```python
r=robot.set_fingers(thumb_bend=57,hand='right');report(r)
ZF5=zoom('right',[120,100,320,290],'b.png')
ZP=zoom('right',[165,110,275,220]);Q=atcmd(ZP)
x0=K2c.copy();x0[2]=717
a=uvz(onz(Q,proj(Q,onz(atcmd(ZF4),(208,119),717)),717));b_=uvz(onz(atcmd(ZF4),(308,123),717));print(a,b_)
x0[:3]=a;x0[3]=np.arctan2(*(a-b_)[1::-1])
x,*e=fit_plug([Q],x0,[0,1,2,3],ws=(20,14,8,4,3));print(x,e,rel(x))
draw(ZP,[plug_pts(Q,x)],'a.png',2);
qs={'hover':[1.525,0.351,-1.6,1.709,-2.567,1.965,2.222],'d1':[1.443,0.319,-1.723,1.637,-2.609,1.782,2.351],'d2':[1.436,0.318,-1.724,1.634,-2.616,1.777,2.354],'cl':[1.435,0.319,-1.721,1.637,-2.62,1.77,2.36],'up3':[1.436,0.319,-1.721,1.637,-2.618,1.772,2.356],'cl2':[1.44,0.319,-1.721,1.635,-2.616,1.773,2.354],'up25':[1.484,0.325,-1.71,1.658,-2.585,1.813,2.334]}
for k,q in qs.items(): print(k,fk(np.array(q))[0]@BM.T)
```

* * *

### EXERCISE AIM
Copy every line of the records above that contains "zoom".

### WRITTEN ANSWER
ZF5=zoom('right',[120,100,320,290],'b.png')
ZP=zoom('right',[165,110,275,220]);Q=atcmd(ZP)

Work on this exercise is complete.